Fink KD, Deng P, Torrest A, Stewart H, Pollock K, Gruenloh W, Annett G, Tempkin T, Wheelock V, Nolta JA. Regen. Med. 10(5), 623–646 (2015) (doi:10.2217/rme.15.25).
Stem cell therapies are currently being investigated as potential therapies for several different neurodegenerative conditions. There is a significant focus on MSCs, as they secrete relevant growth factors and help create a neuroprotective microenviroment. Although there are many challenges to developing a clinical product, they have shown clinical benefit and do not have the ethical concerns of ESCs. This Review highlights existing and emerging stem cell therapies for both juvenile and adult-onset Huntington’s disease.
Current practices and reform proposals for the regulation of advanced medicinal products in Canada.
Viswanathan S, Bubela T. Regen. Med. 10(5), 647–663 (2015) (doi:10.2217/rme.15.28).

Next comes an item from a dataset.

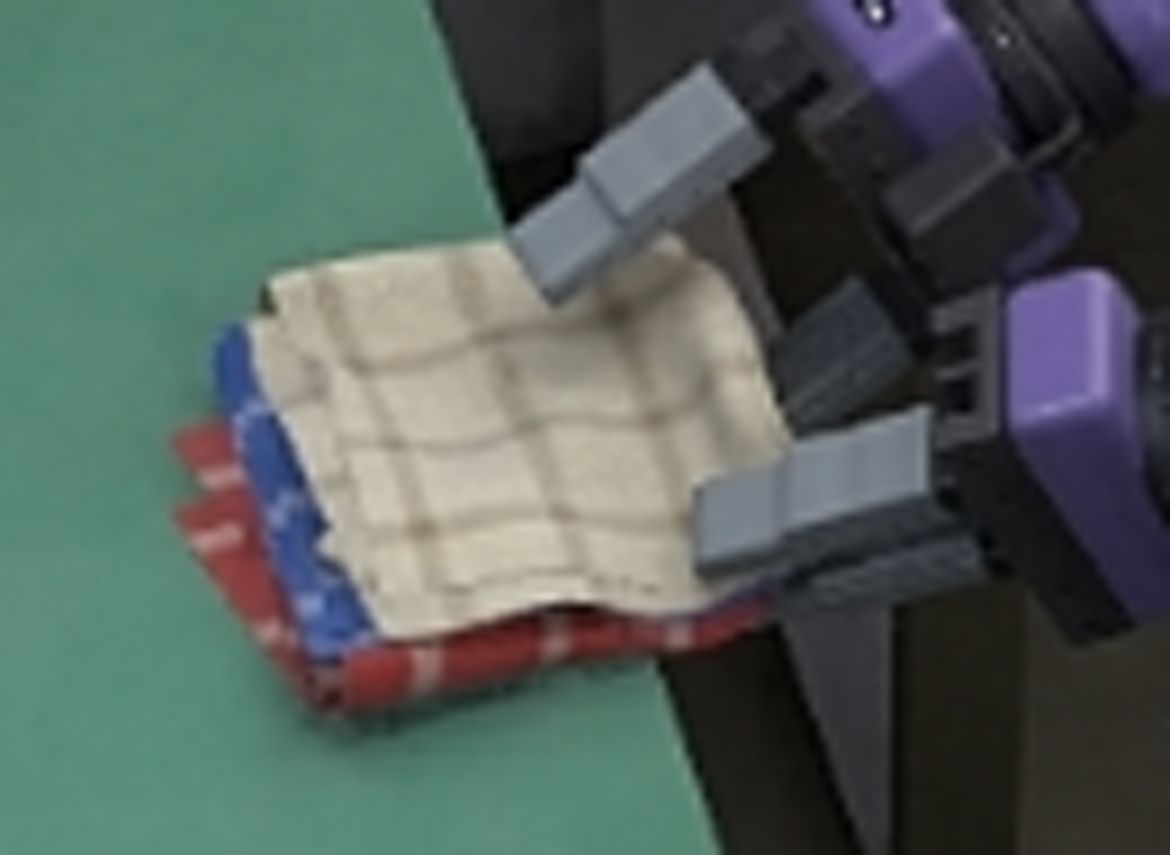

Stem cells and regenerative medicine are significant areas of interest in Canada, owing to its history of stem cell pioneers as well as strong federal funding, networks and not-for-profits (e.g., CCRM), institutions and industry. This Review presents the regulatory framework for evaluating advanced medicinal products in Canada, and uses the approval of Prochymal™ as a case study demonstraing Canada’s conditional marketing approval system. The article also discusses suggested changes to the regulatory framework and analyzes the overall approach to regulation in Canada.
The likely role of proteolytic enzymes in unwanted differentiation of stem cells in culture.
Penna V, Lipay MVN, Duailibi MT, Duailibi SE. Future Sci. OA FSO75, doi:10.4155/fso.15.26. Posted online on 5 June 2015.
Tissue engineering aims to develop methods for replacing diseased or damaged tissues. Expanding cells in culture is necessary to develop a sufficient number; however, the use of proteolytic enzymes in cell culture can result in unwanted differentiation. This Review looks at the possible mechanisms of cellular change and suggests that the use of proteolytic enzymes needs to be reassessed to ensure clinical safety, presenting possible alternatives that could be used.
A first approach to evaluate the cell dose in highly porous scaffolds by using a nondestructive metabolic method.
Divieto CD, Sassi MP. Future Sci. OA FSO75, doi:10.4155/fso.15.58. Posted online on 7 Sept 2015.
Cell-based therapies require accurate analysis of cell number. This Review presents a new non-invasive methodology for the measurement of 3D proliferation of human mesenchymal stem cells on Biocoral® scaffolds, which may be a valuable tool in cell determination for regenerative medicine and cell–scaffold interaction studies.
Responsive cell–material interfaces.
Dhowre HS, Rajput S, Russell NA, Zelzer M. Nanomedicine 10(5), 849–871 (2015) (doi:10.2217/nnm.14.222).
Accurately recreating the microenvironment of cells with synthetic materials is a significant challenge, as they need to respond to stimuli, be dynamic and so on. Creating materials suitable for biointerfaces is even more difficult. This Review highlights some of the criteria required for responsive, synthetic materials in a biointerface, looks at recent successes in meeting the criteria, and finally suggests the next steps to furthering development, such as including multiple stimuli-responsive surfaces, surfaces of 3D objects and interactive biointerfaces.